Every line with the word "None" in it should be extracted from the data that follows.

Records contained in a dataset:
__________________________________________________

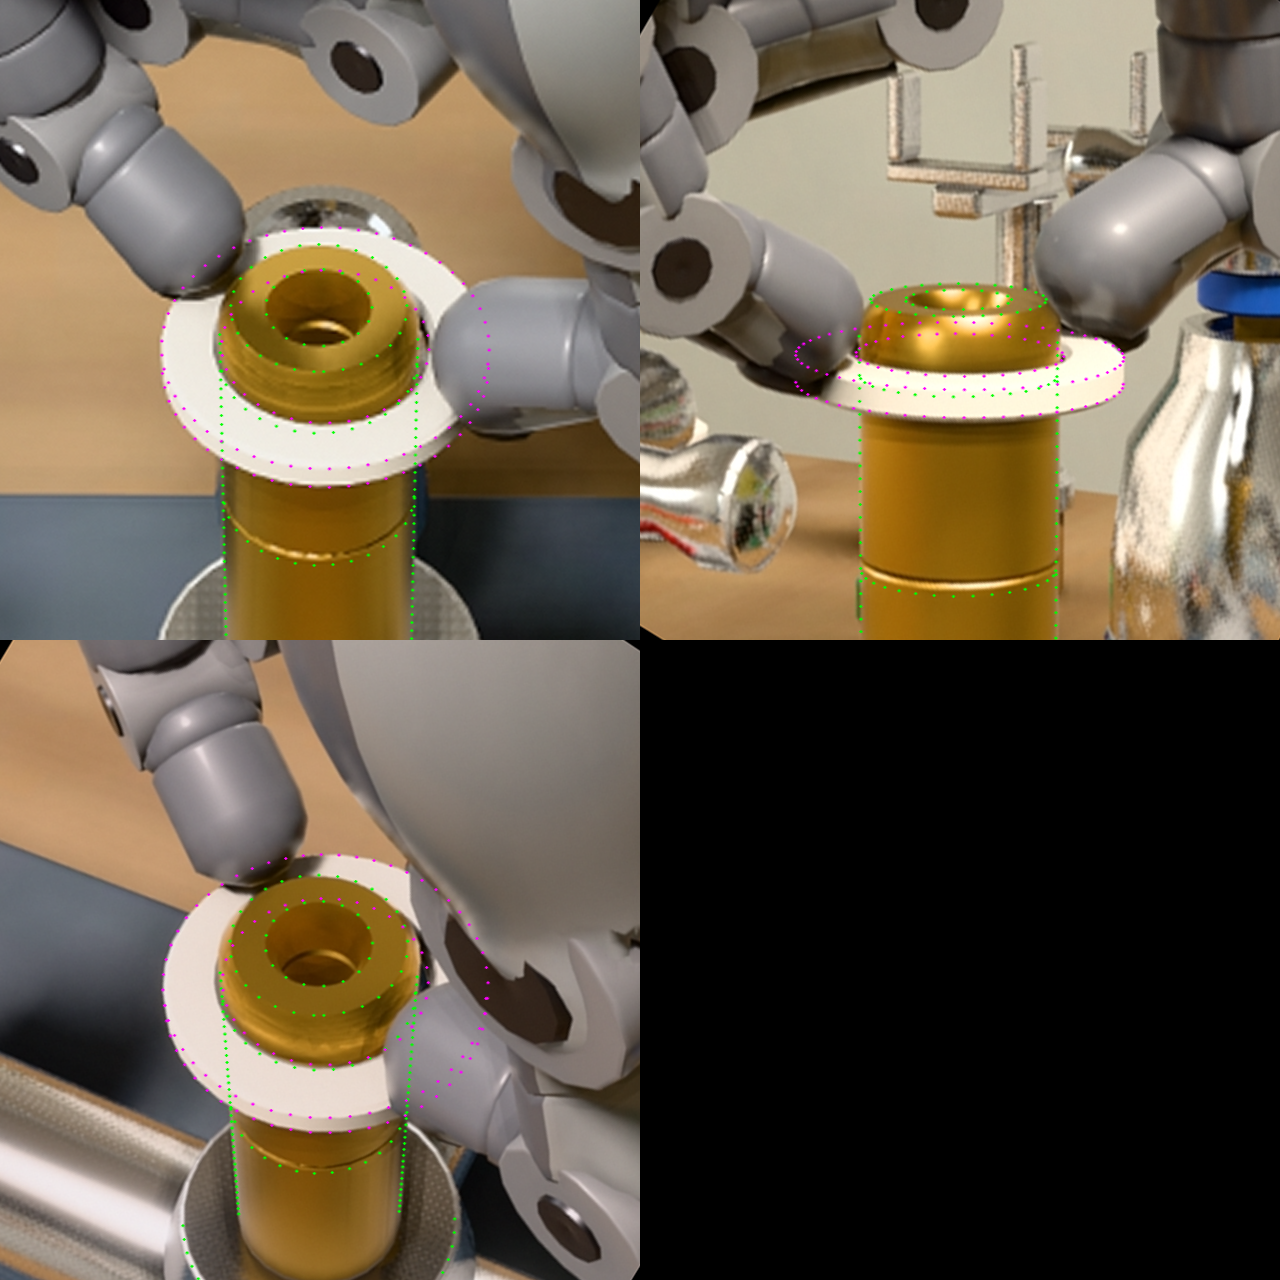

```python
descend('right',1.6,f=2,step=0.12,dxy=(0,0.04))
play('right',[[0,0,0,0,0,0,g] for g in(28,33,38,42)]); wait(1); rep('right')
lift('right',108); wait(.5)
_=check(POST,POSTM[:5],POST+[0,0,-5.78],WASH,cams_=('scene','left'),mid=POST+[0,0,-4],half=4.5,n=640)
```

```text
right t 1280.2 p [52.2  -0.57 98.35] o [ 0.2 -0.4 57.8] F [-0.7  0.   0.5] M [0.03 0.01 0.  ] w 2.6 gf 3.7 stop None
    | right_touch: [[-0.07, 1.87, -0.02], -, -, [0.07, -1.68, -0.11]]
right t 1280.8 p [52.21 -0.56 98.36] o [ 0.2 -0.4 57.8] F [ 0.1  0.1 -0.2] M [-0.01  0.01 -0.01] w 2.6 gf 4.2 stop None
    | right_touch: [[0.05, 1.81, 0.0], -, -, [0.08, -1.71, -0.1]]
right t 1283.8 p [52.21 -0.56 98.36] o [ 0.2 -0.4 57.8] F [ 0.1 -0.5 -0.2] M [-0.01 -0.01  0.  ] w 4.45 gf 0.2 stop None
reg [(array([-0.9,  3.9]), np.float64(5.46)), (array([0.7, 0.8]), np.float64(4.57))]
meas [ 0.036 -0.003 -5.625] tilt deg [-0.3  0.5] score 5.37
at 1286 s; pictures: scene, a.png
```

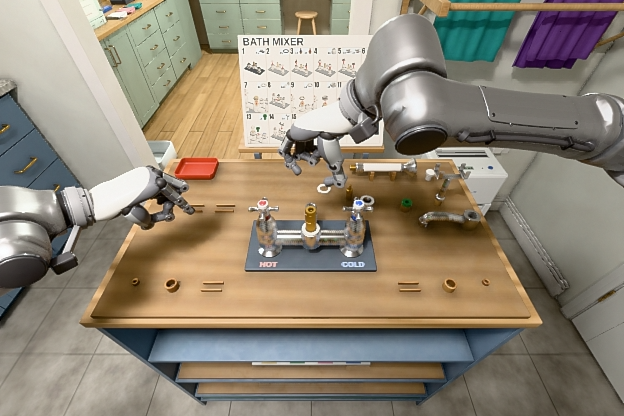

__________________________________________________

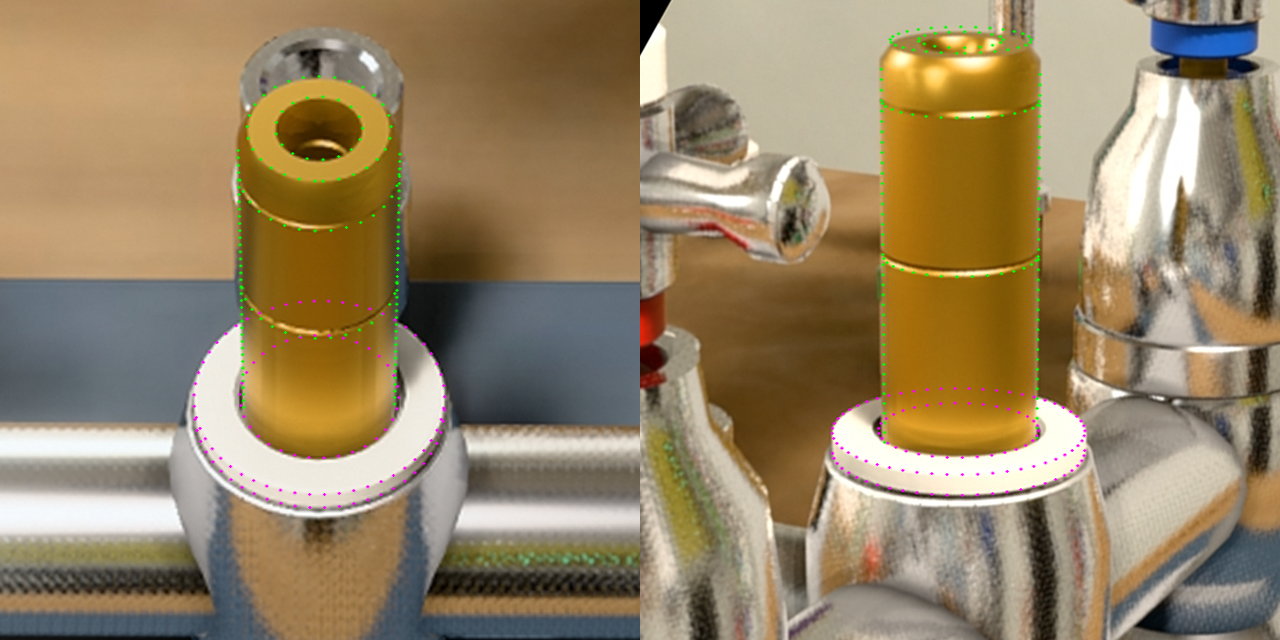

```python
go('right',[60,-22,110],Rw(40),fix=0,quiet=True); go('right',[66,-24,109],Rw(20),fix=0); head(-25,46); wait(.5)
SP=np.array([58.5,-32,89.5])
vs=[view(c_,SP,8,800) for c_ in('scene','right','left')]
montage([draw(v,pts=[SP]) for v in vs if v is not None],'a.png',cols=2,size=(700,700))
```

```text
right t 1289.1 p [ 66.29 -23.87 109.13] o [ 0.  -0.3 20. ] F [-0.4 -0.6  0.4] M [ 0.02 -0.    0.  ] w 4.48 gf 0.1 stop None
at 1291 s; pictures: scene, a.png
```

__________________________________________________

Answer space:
right t 1280.2 p [52.2  -0.57 98.35] o [ 0.2 -0.4 57.8] F [-0.7  0.   0.5] M [0.03 0.01 0.  ] w 2.6 gf 3.7 stop None
right t 1280.8 p [52.21 -0.56 98.36] o [ 0.2 -0.4 57.8] F [ 0.1  0.1 -0.2] M [-0.01  0.01 -0.01] w 2.6 gf 4.2 stop None
right t 1283.8 p [52.21 -0.56 98.36] o [ 0.2 -0.4 57.8] F [ 0.1 -0.5 -0.2] M [-0.01 -0.01  0.  ] w 4.45 gf 0.2 stop None
montage([draw(v,pts=[SP]) for v in vs if v is not None],'a.png',cols=2,size=(700,700))
right t 1289.1 p [ 66.29 -23.87 109.13] o [ 0.  -0.3 20. ] F [-0.4 -0.6  0.4] M [ 0.02 -0.    0.  ] w 4.48 gf 0.1 stop None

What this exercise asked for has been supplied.